How to decide about India Sourcing?Effective and Structured steps for decision makers
- December 10, 2019
- Posted by: Rajneesh-Kumar
- Category: Improvement, Uncategorized
Many a times, Purchasing Managers or Decision makers find it difficult to decide how to decide about India Sourcing? Or, they can’t think about the different factors they need to consider, for making India Sourcing decision. Here we are presenting a structured approach to help the decision makers.
Step No 1:
Start with the Existing Spend or Planned Spend in a year, from buyer’s own country. For new product of known commodity, it can be estimated by buyer, based on his experience. The idea is to get the Total Cost of Ownership. Not the Supplier’s Invoice value.

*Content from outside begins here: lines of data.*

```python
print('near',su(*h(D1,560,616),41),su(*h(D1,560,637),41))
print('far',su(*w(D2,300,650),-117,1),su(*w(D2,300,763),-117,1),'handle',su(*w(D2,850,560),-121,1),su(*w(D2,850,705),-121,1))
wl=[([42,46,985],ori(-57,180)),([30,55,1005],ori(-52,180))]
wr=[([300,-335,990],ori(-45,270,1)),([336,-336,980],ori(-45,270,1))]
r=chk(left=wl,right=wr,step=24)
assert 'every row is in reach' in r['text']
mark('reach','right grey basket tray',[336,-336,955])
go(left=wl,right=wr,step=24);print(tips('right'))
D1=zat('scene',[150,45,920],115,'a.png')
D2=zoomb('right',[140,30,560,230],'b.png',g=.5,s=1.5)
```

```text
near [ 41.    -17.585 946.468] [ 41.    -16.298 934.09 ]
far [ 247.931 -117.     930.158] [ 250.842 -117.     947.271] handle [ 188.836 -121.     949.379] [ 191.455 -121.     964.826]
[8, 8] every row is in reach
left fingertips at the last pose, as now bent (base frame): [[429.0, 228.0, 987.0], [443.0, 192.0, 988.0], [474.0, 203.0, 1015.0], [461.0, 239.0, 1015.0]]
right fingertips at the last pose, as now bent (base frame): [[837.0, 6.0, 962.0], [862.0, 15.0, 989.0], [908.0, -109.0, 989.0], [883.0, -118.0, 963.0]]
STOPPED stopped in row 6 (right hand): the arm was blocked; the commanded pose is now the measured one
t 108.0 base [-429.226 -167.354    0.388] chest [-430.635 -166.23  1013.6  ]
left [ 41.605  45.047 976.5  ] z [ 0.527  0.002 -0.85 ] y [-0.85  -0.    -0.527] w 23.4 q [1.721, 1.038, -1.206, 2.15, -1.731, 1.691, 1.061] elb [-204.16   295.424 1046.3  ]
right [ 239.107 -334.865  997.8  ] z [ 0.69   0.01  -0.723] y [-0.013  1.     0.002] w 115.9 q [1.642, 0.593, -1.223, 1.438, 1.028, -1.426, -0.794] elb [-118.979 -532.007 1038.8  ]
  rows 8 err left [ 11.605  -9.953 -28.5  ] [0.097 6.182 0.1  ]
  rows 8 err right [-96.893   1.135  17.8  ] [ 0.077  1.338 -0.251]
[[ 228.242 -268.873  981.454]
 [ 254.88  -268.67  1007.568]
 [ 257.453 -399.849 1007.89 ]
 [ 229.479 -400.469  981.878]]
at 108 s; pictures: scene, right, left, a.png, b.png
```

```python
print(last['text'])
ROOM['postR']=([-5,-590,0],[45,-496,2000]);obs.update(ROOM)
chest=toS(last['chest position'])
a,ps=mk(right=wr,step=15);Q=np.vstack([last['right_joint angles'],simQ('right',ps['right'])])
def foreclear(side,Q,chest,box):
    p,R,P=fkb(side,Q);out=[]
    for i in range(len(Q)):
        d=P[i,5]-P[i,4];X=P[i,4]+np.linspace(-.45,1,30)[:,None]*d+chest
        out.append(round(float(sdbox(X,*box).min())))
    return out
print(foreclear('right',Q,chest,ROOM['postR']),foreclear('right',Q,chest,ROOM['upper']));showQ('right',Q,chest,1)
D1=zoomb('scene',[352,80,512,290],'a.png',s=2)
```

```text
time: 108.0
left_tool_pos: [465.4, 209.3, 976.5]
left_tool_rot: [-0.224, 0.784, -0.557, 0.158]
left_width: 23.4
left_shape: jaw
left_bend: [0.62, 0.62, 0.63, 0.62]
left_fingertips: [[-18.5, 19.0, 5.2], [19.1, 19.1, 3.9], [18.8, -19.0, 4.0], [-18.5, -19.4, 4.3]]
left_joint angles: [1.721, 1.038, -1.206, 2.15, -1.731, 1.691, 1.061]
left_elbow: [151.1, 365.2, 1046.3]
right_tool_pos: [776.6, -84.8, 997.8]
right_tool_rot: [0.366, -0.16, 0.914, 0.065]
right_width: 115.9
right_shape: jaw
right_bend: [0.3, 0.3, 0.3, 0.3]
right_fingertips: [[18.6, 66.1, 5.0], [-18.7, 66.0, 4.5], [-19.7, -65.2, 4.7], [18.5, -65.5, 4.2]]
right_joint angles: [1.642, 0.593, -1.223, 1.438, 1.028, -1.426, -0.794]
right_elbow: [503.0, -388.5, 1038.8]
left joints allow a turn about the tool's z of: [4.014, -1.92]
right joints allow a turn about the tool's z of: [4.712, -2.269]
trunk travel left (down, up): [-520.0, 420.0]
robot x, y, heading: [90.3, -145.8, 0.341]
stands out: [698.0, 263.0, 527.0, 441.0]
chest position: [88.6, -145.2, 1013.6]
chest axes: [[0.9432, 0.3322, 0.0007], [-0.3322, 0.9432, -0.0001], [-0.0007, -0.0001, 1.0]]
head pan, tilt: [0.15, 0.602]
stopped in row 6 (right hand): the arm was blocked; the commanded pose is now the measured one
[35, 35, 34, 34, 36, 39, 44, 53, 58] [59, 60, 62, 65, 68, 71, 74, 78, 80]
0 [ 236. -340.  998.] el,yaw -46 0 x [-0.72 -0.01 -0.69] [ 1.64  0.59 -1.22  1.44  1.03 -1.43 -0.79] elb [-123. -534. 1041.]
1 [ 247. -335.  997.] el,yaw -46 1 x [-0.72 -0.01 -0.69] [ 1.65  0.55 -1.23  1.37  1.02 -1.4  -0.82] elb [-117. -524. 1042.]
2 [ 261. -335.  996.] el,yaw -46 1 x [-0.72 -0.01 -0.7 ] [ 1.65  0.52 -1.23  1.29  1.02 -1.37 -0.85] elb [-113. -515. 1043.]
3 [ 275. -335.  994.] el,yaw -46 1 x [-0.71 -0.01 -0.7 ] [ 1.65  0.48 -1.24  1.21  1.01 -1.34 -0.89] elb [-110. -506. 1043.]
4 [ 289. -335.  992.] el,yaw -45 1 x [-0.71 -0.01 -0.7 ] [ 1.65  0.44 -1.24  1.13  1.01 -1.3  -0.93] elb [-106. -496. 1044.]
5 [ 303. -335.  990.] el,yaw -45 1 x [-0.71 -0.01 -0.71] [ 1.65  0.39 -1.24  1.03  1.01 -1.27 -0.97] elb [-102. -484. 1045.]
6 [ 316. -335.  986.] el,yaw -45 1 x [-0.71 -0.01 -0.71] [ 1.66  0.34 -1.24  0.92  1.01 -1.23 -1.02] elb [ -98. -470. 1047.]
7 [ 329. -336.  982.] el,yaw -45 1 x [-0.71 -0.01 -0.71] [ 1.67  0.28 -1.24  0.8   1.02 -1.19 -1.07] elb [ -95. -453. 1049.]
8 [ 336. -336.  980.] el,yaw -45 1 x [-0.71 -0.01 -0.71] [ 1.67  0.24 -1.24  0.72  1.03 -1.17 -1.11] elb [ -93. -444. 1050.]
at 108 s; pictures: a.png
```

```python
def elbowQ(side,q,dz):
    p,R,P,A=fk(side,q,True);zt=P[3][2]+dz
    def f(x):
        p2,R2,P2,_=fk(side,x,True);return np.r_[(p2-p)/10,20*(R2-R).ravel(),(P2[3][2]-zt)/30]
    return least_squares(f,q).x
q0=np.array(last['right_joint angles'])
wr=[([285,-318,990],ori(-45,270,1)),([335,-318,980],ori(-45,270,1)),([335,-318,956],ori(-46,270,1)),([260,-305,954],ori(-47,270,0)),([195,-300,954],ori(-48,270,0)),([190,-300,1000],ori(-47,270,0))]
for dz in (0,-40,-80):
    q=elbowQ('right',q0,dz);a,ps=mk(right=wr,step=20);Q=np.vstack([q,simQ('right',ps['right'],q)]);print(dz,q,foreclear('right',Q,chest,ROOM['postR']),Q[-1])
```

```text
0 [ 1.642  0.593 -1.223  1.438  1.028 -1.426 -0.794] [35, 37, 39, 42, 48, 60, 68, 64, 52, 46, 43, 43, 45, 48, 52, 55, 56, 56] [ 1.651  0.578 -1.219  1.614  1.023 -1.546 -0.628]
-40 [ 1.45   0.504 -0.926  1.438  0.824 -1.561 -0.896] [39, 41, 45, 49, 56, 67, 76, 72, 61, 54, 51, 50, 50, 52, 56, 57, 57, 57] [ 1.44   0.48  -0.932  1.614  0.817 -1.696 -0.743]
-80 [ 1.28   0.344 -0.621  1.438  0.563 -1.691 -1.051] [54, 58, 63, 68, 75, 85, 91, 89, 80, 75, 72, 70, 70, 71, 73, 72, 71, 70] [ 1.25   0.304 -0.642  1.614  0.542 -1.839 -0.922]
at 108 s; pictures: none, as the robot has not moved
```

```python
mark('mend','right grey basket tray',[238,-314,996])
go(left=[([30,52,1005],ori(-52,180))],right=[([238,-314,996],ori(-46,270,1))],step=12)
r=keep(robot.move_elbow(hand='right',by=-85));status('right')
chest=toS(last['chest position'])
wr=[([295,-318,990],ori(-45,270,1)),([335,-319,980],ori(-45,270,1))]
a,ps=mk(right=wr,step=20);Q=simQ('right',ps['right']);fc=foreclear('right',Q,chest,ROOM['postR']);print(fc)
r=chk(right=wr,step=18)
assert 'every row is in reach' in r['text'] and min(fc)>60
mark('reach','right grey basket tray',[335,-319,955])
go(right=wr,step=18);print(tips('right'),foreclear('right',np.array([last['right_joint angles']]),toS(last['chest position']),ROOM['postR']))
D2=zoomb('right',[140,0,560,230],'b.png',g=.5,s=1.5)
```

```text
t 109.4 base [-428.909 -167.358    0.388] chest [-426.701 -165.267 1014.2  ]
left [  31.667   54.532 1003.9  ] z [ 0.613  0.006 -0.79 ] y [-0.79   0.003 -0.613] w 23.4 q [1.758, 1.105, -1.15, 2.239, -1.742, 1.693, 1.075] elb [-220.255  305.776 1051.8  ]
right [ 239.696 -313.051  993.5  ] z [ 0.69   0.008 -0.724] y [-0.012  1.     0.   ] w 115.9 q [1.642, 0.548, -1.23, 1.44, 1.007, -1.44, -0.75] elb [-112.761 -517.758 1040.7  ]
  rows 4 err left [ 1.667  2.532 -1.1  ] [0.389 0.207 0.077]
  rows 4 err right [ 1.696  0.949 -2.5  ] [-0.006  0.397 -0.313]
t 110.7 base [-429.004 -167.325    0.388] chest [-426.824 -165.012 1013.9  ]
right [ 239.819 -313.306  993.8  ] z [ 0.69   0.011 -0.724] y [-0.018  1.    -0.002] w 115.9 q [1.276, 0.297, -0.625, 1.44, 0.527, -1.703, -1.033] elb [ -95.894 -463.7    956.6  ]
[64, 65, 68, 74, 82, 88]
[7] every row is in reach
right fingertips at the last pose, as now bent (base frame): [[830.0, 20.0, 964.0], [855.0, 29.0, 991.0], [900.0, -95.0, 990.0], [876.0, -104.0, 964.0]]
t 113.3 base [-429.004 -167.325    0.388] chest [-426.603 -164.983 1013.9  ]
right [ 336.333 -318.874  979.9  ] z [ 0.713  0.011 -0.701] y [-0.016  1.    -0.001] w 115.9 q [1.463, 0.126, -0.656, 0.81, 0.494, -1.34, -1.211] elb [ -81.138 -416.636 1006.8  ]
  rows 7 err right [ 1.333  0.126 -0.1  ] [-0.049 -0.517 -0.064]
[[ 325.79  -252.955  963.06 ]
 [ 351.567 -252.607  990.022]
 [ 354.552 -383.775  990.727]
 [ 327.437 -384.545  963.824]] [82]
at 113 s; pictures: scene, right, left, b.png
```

Total Cost of Ownership = Unit Price x Yearly Volume + other associated costs.
Step No 2:
Next step is to decide the target saving as per the company’s Purchasing objectives. This should be a realistic target.
Now, we arrive at a Target Spend. This Spend Target, defines the money, company is ready to outflow, for securing the Quality and Delivery, from outside suppliers.
Step 3:
To start we need 3 recurring costs:
- Manufacturing Cost in India. For this buyer can invite a few quotations from Indian suppliers. Or a sourcing company can help here. Refer for India Sourcing and Procurement Outsourcing here. The idea is to get the quotations validated for Ideal costing level in India.
- For transportation costs, there are free online resources available on internet to give estimates about Sea Freight, Port and clearance charges.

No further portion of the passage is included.